South Africa’s COVID-19 vaccination program is well ahead in its implementation, but not without facing opposition in its uptake from some quarters, much like the rest of the world. In this age of citizen journalism where anyone is able to record and disseminate information through channels and platforms like Facebook, YouTube, Instagram and so forth, there has been much ado about the effectiveness of the vaccines, with some quarters having reservations.
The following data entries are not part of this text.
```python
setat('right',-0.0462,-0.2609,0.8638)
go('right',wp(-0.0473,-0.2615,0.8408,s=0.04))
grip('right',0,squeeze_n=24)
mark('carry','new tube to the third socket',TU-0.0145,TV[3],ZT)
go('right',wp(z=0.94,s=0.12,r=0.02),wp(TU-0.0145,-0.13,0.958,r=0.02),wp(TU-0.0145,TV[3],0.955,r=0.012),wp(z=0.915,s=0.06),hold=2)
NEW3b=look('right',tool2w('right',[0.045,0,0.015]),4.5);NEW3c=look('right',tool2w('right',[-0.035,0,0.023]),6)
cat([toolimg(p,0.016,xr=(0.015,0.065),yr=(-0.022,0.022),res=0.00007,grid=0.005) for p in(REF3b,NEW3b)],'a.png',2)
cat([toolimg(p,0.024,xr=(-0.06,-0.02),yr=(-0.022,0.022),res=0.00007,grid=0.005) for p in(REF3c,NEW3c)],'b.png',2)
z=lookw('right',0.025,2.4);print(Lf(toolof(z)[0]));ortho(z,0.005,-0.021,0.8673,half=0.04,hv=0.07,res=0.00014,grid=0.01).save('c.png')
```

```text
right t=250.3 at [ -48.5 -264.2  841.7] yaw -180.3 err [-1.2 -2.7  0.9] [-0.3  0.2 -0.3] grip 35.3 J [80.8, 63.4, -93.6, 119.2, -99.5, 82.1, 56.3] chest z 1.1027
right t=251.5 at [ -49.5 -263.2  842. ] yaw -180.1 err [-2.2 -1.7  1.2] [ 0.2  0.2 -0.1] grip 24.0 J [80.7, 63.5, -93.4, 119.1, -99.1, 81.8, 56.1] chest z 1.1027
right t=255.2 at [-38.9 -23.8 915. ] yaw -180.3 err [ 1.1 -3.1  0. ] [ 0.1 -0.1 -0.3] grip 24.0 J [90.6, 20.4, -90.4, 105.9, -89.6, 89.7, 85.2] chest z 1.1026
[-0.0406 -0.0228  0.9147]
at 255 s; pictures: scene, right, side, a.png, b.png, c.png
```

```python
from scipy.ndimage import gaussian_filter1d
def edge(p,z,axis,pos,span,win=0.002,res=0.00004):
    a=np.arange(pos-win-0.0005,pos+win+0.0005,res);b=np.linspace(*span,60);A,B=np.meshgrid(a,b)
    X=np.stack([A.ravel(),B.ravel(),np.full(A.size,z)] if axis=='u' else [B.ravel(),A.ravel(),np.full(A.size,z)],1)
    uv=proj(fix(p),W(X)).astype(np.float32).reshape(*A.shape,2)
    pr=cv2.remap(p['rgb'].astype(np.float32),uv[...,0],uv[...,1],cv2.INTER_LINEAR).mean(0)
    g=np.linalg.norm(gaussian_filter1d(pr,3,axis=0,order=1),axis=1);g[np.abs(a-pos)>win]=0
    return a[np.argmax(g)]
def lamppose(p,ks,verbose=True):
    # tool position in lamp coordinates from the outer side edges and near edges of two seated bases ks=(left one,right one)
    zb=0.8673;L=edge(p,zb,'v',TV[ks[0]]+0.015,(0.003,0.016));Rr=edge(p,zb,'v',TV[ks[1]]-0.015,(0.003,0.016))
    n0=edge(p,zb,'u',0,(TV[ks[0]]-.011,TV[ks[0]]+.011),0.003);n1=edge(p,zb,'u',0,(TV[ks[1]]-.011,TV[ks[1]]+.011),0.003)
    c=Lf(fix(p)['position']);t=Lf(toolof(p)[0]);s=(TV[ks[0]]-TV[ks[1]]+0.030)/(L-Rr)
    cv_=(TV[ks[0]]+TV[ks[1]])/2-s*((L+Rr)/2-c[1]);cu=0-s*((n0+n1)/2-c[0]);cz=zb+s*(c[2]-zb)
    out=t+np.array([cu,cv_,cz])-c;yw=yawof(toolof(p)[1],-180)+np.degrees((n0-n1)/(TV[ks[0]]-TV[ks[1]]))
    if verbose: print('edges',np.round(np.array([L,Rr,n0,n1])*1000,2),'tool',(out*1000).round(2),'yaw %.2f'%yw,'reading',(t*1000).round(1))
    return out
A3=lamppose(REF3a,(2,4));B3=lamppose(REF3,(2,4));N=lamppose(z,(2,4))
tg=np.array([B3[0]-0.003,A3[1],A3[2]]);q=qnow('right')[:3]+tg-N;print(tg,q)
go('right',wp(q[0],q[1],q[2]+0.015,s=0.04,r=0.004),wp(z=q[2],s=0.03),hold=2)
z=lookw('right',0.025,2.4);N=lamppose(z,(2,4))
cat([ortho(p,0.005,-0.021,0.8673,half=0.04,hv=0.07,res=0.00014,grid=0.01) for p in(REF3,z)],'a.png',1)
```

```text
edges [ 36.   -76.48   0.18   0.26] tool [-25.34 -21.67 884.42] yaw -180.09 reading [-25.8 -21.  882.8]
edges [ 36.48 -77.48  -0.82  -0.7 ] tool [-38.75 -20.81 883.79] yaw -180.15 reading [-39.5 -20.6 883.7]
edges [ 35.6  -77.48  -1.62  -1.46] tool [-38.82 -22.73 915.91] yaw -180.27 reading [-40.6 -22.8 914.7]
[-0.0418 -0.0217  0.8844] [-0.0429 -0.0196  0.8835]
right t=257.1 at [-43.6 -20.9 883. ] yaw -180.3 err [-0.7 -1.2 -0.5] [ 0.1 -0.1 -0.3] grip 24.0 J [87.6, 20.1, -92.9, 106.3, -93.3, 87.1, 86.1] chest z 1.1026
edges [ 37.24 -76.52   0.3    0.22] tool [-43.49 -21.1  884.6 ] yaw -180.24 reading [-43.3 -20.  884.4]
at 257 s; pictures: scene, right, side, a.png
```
The Food and Drug Administration (FDA) in the United States of America (an agency that protects public health by ensuring products such as veterinary drugs, vaccines and foodstuffs are safe and effective) was requested, and gave in, bypassing some stages when the vaccine was being developed in 2020. Not being an isolated case, this is a classic example wherein the public’s confidence in the safety and effectiveness of the end products deteriorated. However, it must be understood that the world was rushing against time, against a virus that was moving at alarming rates and killing thousands the world over. Economies were being ravaged each day, families being torn apart and thousands losing jobs, red tape and bureaucracy could certainly not hold the world at ransom. The authorities such as the FDA, could also not release dangerous products or deliberately bypass procedures with sheer careless.
The conspiracy theory also played a role, if not the biggest contribution for its part. Theories were peddled from all corners about how the Covid-19 virus was one big conspiracy aimed at placing the world in the hands of a few capitalist megalomaniacs, thought to be those effectively in control of big tech. Why this theory rose up, is because if there is anything that is most pronounced that came out of the pandemic, is the surge in the billions of those in big tech and pharmaceuticals, while the low and medium chain businesses were almost wiped out had it not been for some adaptive methods developed by different countries in desperation, to forestall the collapse of their economies and to save industries that anchor them. The COVID-19 pandemic was thought to be connected to the end time teachings of some religions, and this discouraged most people of these faiths to participate in the taking of vaccines as promoted by governments, thinking of it as an agenda of a new world order.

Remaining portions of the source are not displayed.